Думала ли я, что обыск будет только в нашей комнате? Но когда штатский сказал: «Идемте в ту комнату», я как бы очнулась. И сразу сосредоточилась: как огородить детей, маму от того, что происходит?
И я одним прыжком стала у двери нашей комнаты, так, как вначале стоял военный, придерживая ее спиной, не пуская их туда, и начала говорить быстро шепотом: «Снимите военную фуражку и кепку, чтобы дети не испугались, если проснутся, ходите тихо и не стучите дверьми и ящиками и другими вещами и говорите шепотом». От неожиданности моей тирады, которую я выпалила в одну секунду, они остановились напротив меня и, слушая, молча взглянув друг на друга, сняли головные уборы…

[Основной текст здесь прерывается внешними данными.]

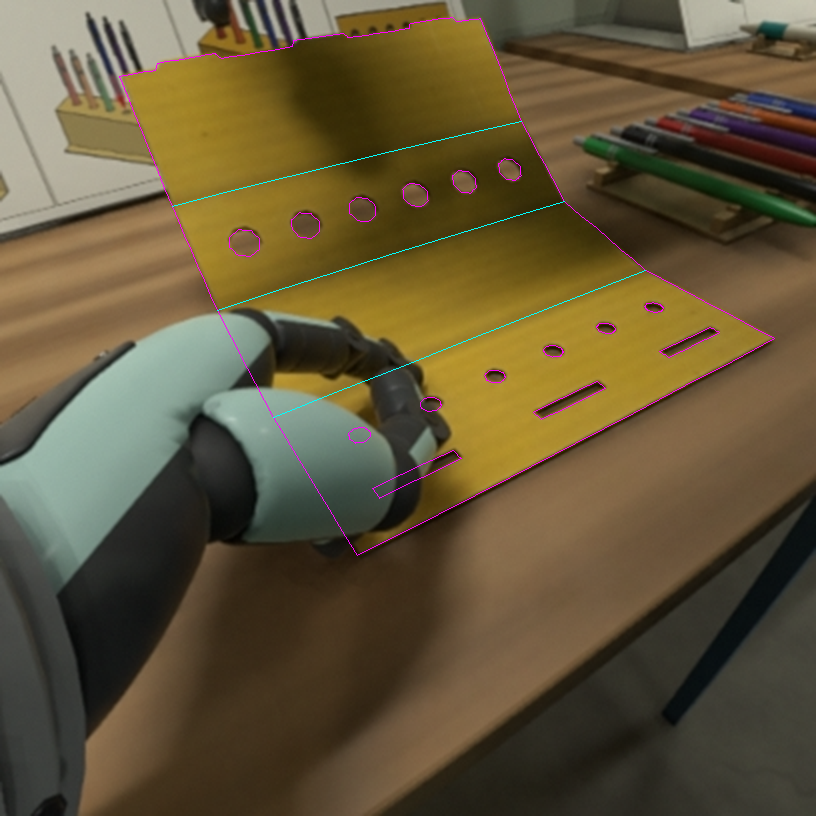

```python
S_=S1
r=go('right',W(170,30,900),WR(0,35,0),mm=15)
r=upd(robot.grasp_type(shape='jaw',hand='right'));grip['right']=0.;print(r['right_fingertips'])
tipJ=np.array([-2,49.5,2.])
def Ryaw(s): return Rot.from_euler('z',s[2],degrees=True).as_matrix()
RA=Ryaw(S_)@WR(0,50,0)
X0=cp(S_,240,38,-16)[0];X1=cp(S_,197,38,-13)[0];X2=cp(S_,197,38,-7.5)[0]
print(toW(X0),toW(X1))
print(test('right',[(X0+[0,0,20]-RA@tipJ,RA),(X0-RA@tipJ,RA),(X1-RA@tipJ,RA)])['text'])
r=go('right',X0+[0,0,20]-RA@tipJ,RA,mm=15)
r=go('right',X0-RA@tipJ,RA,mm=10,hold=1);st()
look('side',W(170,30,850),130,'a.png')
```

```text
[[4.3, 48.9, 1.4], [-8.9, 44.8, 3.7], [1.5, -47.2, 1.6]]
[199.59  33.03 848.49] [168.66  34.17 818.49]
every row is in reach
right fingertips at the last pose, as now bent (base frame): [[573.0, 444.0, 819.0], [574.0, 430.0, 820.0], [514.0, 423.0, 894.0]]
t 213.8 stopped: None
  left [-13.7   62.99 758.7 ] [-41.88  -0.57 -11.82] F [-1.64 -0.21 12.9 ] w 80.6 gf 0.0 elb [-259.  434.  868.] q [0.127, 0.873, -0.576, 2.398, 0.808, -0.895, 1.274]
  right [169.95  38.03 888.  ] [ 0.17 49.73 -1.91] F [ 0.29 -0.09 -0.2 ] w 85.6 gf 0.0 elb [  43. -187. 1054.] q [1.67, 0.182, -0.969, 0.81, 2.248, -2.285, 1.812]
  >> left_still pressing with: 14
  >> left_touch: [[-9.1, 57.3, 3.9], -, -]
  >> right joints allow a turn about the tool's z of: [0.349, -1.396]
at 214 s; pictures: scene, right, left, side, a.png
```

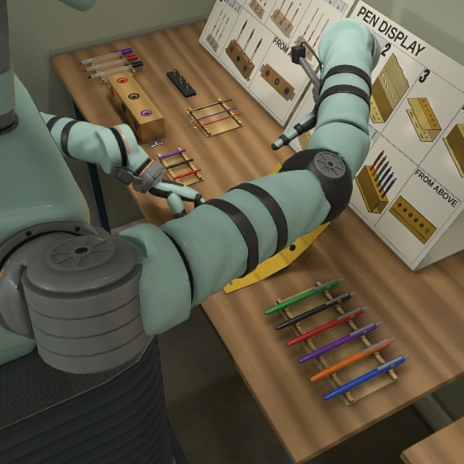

В первые дни нового 1938 года я пошла в Главк сообщить об аресте Миши и о моем партийном деле… Не то в конце января или в начале февраля вызвали меня по телефону или через коменданта дома в управление делами ЦК насчет квартиры: «Вы должны освободить квартиру, а взамен можете получить комнату на Пушкинской дом 11, размером 12-13 м или комнату в 18 кв м на окраине, но с печным отоплением». Мне было так все равно, что никаких вопросов я не задавала и согласилась на Пушкинской, так как мне сразу стало понятно, как я доберусь оттуда на работу, все остальное меня совсем не трогало…. Всю катавасию по ликвидации вещей и переезд вынес на своих плечах мой брат Рахмиль, который был за хозяина и за грузчика, с него пот лил градом не от тяжести вещей (он был привычный к более тяжкому труду), а от волнения и душевной боли. А 6 марта арестовали брата Рахмиля – прямо во время работы на шахте первой построенной очереди метрополитена на станции имени Свердлова… (Рахмиль Фридман позже погиб в лагере в Магадане – ред.).»